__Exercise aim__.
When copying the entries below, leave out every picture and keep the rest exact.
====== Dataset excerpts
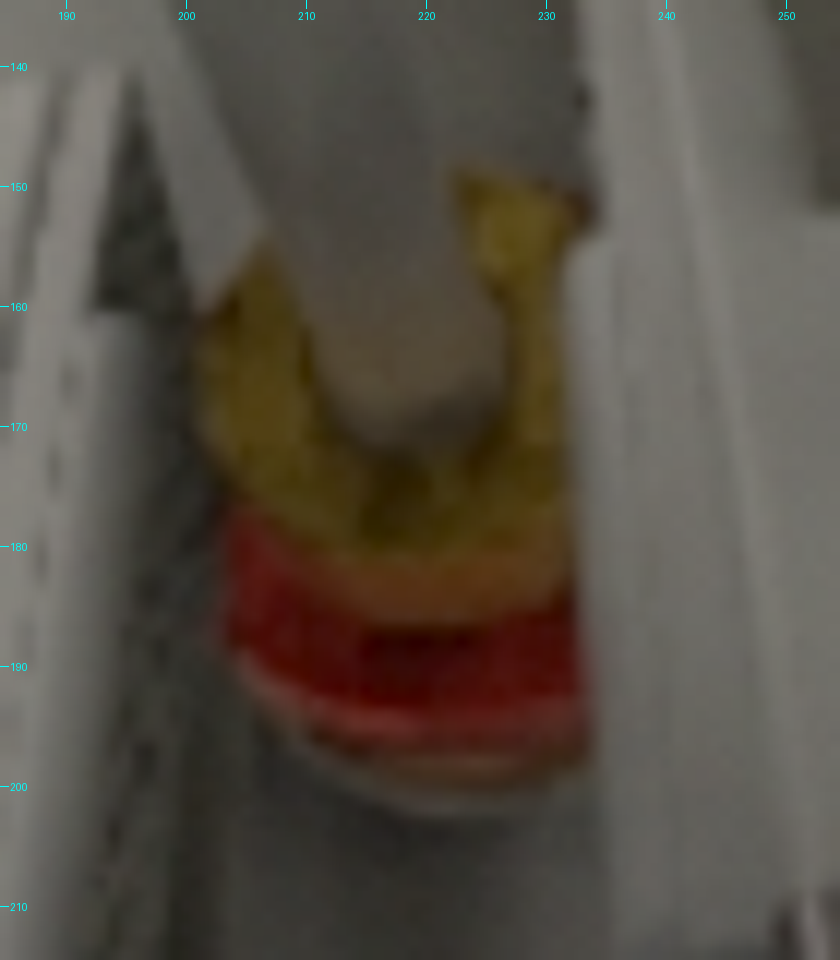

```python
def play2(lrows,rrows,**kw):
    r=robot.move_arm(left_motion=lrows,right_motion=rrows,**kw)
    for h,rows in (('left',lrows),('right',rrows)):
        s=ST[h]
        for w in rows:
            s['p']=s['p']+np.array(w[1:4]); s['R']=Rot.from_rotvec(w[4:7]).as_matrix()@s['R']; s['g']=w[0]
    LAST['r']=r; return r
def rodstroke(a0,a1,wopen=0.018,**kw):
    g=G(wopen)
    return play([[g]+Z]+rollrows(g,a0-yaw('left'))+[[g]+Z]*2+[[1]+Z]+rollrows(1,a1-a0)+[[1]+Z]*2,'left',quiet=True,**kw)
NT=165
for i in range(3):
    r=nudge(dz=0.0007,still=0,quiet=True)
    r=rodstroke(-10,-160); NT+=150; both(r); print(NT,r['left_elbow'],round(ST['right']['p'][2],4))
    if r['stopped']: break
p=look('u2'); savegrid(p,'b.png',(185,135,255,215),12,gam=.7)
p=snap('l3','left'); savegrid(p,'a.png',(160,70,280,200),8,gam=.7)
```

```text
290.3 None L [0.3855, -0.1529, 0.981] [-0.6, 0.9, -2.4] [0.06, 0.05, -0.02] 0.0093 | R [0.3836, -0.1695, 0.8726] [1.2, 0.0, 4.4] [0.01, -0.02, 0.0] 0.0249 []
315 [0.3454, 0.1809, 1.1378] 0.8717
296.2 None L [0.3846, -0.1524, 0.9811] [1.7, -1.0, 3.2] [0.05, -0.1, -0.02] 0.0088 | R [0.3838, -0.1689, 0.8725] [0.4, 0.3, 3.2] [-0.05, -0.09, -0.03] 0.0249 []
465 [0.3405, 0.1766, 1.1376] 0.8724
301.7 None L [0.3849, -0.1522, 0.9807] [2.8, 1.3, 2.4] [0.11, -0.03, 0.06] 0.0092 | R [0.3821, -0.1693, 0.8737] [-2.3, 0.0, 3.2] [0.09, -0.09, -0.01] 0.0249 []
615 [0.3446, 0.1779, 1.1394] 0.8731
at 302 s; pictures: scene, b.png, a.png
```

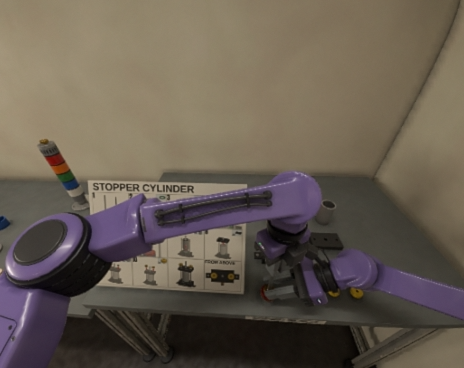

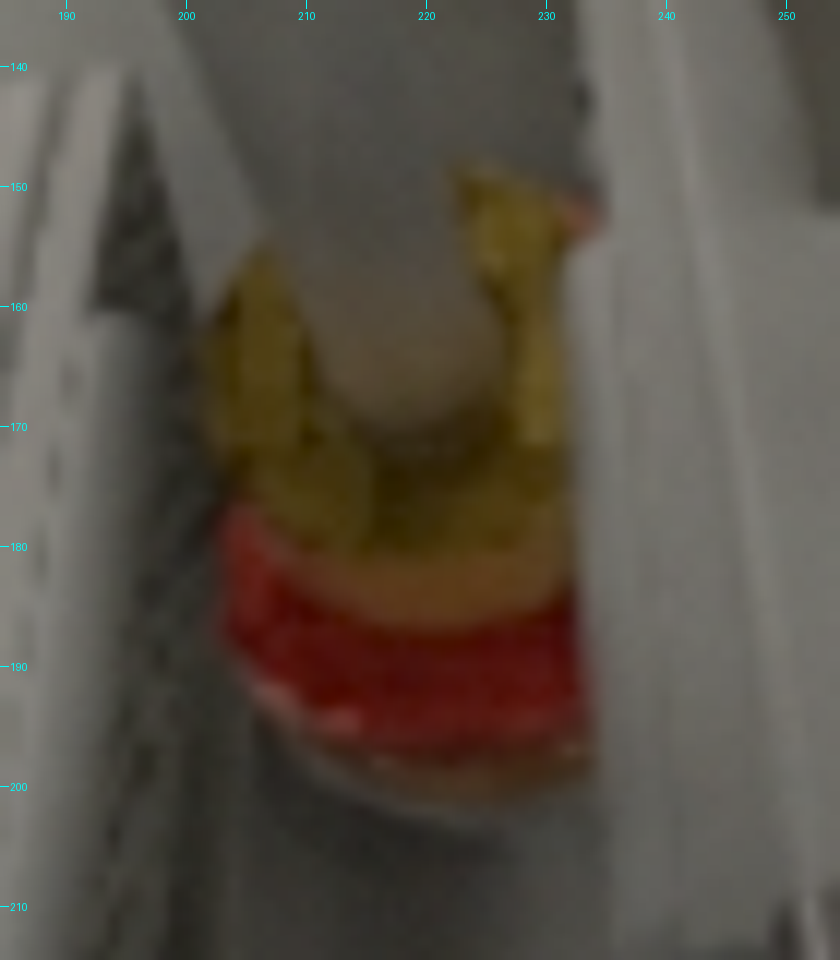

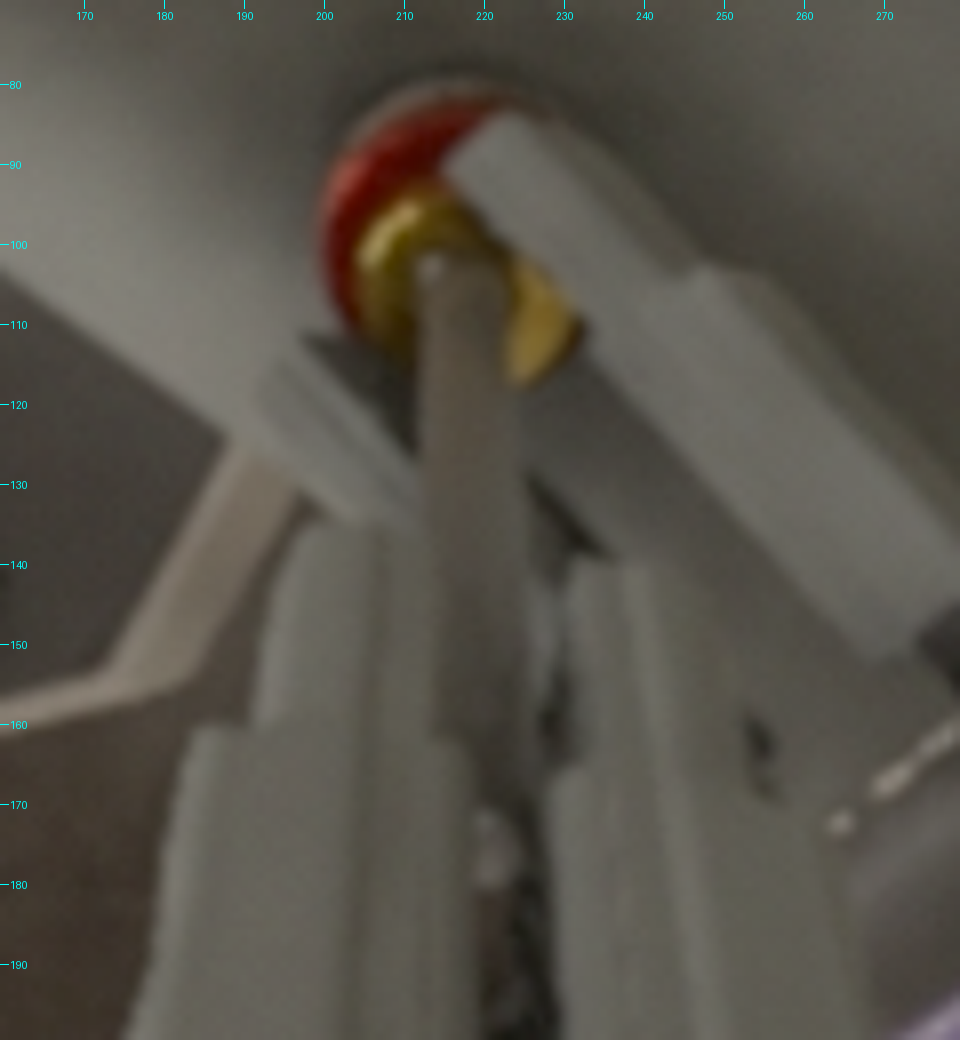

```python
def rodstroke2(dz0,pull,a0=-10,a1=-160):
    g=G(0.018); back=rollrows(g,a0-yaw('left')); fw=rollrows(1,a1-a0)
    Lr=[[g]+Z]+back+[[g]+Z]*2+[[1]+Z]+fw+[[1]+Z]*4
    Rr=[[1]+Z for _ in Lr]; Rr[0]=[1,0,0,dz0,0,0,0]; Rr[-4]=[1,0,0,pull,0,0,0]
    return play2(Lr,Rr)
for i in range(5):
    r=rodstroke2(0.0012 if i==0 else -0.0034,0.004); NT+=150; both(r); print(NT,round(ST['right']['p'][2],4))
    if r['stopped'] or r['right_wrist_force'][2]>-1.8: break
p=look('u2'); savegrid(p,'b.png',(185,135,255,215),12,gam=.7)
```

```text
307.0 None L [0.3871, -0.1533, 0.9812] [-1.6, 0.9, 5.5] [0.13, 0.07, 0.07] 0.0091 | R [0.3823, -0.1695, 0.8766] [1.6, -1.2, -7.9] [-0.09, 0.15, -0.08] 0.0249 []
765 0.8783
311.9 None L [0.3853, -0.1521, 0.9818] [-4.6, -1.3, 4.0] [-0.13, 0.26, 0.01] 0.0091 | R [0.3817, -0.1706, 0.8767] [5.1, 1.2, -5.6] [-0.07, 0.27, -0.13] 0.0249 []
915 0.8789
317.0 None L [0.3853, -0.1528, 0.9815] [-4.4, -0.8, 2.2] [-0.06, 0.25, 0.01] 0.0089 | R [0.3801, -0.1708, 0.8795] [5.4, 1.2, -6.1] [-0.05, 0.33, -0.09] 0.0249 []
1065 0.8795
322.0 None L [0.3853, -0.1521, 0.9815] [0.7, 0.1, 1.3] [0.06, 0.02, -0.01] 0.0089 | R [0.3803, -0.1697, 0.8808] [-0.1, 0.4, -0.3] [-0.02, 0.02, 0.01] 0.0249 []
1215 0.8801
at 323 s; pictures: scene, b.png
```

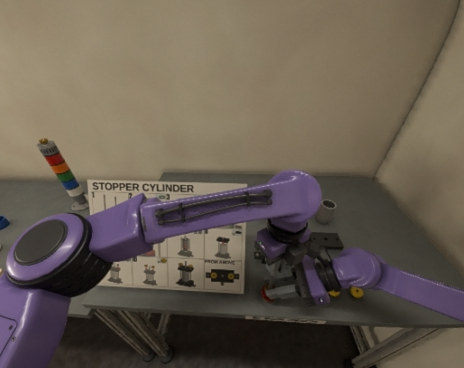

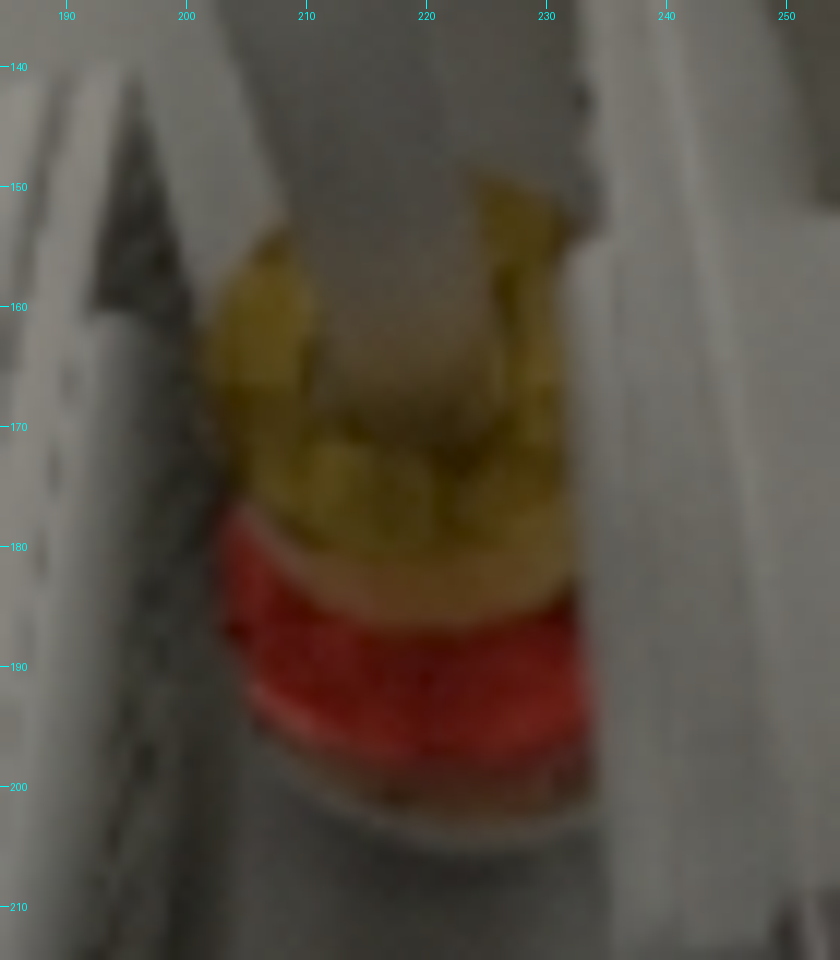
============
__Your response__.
```python
def play2(lrows,rrows,**kw):
    r=robot.move_arm(left_motion=lrows,right_motion=rrows,**kw)
    for h,rows in (('left',lrows),('right',rrows)):
        s=ST[h]
        for w in rows:
            s['p']=s['p']+np.array(w[1:4]); s['R']=Rot.from_rotvec(w[4:7]).as_matrix()@s['R']; s['g']=w[0]
    LAST['r']=r; return r
def rodstroke(a0,a1,wopen=0.018,**kw):
    g=G(wopen)
    return play([[g]+Z]+rollrows(g,a0-yaw('left'))+[[g]+Z]*2+[[1]+Z]+rollrows(1,a1-a0)+[[1]+Z]*2,'left',quiet=True,**kw)
NT=165
for i in range(3):
    r=nudge(dz=0.0007,still=0,quiet=True)
    r=rodstroke(-10,-160); NT+=150; both(r); print(NT,r['left_elbow'],round(ST['right']['p'][2],4))
    if r['stopped']: break
p=look('u2'); savegrid(p,'b.png',(185,135,255,215),12,gam=.7)
p=snap('l3','left'); savegrid(p,'a.png',(160,70,280,200),8,gam=.7)
```

```text
290.3 None L [0.3855, -0.1529, 0.981] [-0.6, 0.9, -2.4] [0.06, 0.05, -0.02] 0.0093 | R [0.3836, -0.1695, 0.8726] [1.2, 0.0, 4.4] [0.01, -0.02, 0.0] 0.0249 []
315 [0.3454, 0.1809, 1.1378] 0.8717
296.2 None L [0.3846, -0.1524, 0.9811] [1.7, -1.0, 3.2] [0.05, -0.1, -0.02] 0.0088 | R [0.3838, -0.1689, 0.8725] [0.4, 0.3, 3.2] [-0.05, -0.09, -0.03] 0.0249 []
465 [0.3405, 0.1766, 1.1376] 0.8724
301.7 None L [0.3849, -0.1522, 0.9807] [2.8, 1.3, 2.4] [0.11, -0.03, 0.06] 0.0092 | R [0.3821, -0.1693, 0.8737] [-2.3, 0.0, 3.2] [0.09, -0.09, -0.01] 0.0249 []
615 [0.3446, 0.1779, 1.1394] 0.8731
at 302 s; pictures: scene, b.png, a.png
```




```python
def rodstroke2(dz0,pull,a0=-10,a1=-160):
    g=G(0.018); back=rollrows(g,a0-yaw('left')); fw=rollrows(1,a1-a0)
    Lr=[[g]+Z]+back+[[g]+Z]*2+[[1]+Z]+fw+[[1]+Z]*4
    Rr=[[1]+Z for _ in Lr]; Rr[0]=[1,0,0,dz0,0,0,0]; Rr[-4]=[1,0,0,pull,0,0,0]
    return play2(Lr,Rr)
for i in range(5):
    r=rodstroke2(0.0012 if i==0 else -0.0034,0.004); NT+=150; both(r); print(NT,round(ST['right']['p'][2],4))
    if r['stopped'] or r['right_wrist_force'][2]>-1.8: break
p=look('u2'); savegrid(p,'b.png',(185,135,255,215),12,gam=.7)
```

```text
307.0 None L [0.3871, -0.1533, 0.9812] [-1.6, 0.9, 5.5] [0.13, 0.07, 0.07] 0.0091 | R [0.3823, -0.1695, 0.8766] [1.6, -1.2, -7.9] [-0.09, 0.15, -0.08] 0.0249 []
765 0.8783
311.9 None L [0.3853, -0.1521, 0.9818] [-4.6, -1.3, 4.0] [-0.13, 0.26, 0.01] 0.0091 | R [0.3817, -0.1706, 0.8767] [5.1, 1.2, -5.6] [-0.07, 0.27, -0.13] 0.0249 []
915 0.8789
317.0 None L [0.3853, -0.1528, 0.9815] [-4.4, -0.8, 2.2] [-0.06, 0.25, 0.01] 0.0089 | R [0.3801, -0.1708, 0.8795] [5.4, 1.2, -6.1] [-0.05, 0.33, -0.09] 0.0249 []
1065 0.8795
322.0 None L [0.3853, -0.1521, 0.9815] [0.7, 0.1, 1.3] [0.06, 0.02, -0.01] 0.0089 | R [0.3803, -0.1697, 0.8808] [-0.1, 0.4, -0.3] [-0.02, 0.02, 0.01] 0.0249 []
1215 0.8801
at 323 s; pictures: scene, b.png
```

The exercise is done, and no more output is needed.